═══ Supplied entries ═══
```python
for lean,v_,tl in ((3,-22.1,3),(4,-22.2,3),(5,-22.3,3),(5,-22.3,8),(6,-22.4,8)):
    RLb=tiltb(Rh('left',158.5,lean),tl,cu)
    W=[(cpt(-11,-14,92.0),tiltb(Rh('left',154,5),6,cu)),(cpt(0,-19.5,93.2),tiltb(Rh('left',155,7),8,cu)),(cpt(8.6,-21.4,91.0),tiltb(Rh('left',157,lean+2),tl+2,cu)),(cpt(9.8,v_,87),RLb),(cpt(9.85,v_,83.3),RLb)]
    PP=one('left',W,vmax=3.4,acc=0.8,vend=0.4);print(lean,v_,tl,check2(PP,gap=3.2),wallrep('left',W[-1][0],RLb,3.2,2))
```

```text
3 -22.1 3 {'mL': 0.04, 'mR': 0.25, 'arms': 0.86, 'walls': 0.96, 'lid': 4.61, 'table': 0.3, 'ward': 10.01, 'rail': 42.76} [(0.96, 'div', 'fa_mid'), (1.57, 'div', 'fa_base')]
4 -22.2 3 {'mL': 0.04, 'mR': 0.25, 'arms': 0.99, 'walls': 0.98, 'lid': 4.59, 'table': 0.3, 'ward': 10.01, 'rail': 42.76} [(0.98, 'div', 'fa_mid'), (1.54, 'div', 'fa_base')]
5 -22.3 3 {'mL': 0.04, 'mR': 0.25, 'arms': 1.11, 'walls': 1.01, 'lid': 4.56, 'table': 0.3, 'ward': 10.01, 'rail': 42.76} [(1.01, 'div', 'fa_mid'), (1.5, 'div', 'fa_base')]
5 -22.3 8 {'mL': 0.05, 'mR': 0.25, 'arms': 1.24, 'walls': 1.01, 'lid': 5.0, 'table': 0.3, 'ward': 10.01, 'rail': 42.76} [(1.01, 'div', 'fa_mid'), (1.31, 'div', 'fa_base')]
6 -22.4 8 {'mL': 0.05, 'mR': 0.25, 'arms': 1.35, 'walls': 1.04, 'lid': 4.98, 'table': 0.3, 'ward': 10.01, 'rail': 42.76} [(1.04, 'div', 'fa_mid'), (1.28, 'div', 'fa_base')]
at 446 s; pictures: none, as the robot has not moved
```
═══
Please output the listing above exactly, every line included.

```python
for lean,v_,tl in ((3,-22.1,3),(4,-22.2,3),(5,-22.3,3),(5,-22.3,8),(6,-22.4,8)):
    RLb=tiltb(Rh('left',158.5,lean),tl,cu)
    W=[(cpt(-11,-14,92.0),tiltb(Rh('left',154,5),6,cu)),(cpt(0,-19.5,93.2),tiltb(Rh('left',155,7),8,cu)),(cpt(8.6,-21.4,91.0),tiltb(Rh('left',157,lean+2),tl+2,cu)),(cpt(9.8,v_,87),RLb),(cpt(9.85,v_,83.3),RLb)]
    PP=one('left',W,vmax=3.4,acc=0.8,vend=0.4);print(lean,v_,tl,check2(PP,gap=3.2),wallrep('left',W[-1][0],RLb,3.2,2))
```

```text
3 -22.1 3 {'mL': 0.04, 'mR': 0.25, 'arms': 0.86, 'walls': 0.96, 'lid': 4.61, 'table': 0.3, 'ward': 10.01, 'rail': 42.76} [(0.96, 'div', 'fa_mid'), (1.57, 'div', 'fa_base')]
4 -22.2 3 {'mL': 0.04, 'mR': 0.25, 'arms': 0.99, 'walls': 0.98, 'lid': 4.59, 'table': 0.3, 'ward': 10.01, 'rail': 42.76} [(0.98, 'div', 'fa_mid'), (1.54, 'div', 'fa_base')]
5 -22.3 3 {'mL': 0.04, 'mR': 0.25, 'arms': 1.11, 'walls': 1.01, 'lid': 4.56, 'table': 0.3, 'ward': 10.01, 'rail': 42.76} [(1.01, 'div', 'fa_mid'), (1.5, 'div', 'fa_base')]
5 -22.3 8 {'mL': 0.05, 'mR': 0.25, 'arms': 1.24, 'walls': 1.01, 'lid': 5.0, 'table': 0.3, 'ward': 10.01, 'rail': 42.76} [(1.01, 'div', 'fa_mid'), (1.31, 'div', 'fa_base')]
6 -22.4 8 {'mL': 0.05, 'mR': 0.25, 'arms': 1.35, 'walls': 1.04, 'lid': 4.98, 'table': 0.3, 'ward': 10.01, 'rail': 42.76} [(1.04, 'div', 'fa_mid'), (1.28, 'div', 'fa_base')]
at 446 s; pictures: none, as the robot has not moved
```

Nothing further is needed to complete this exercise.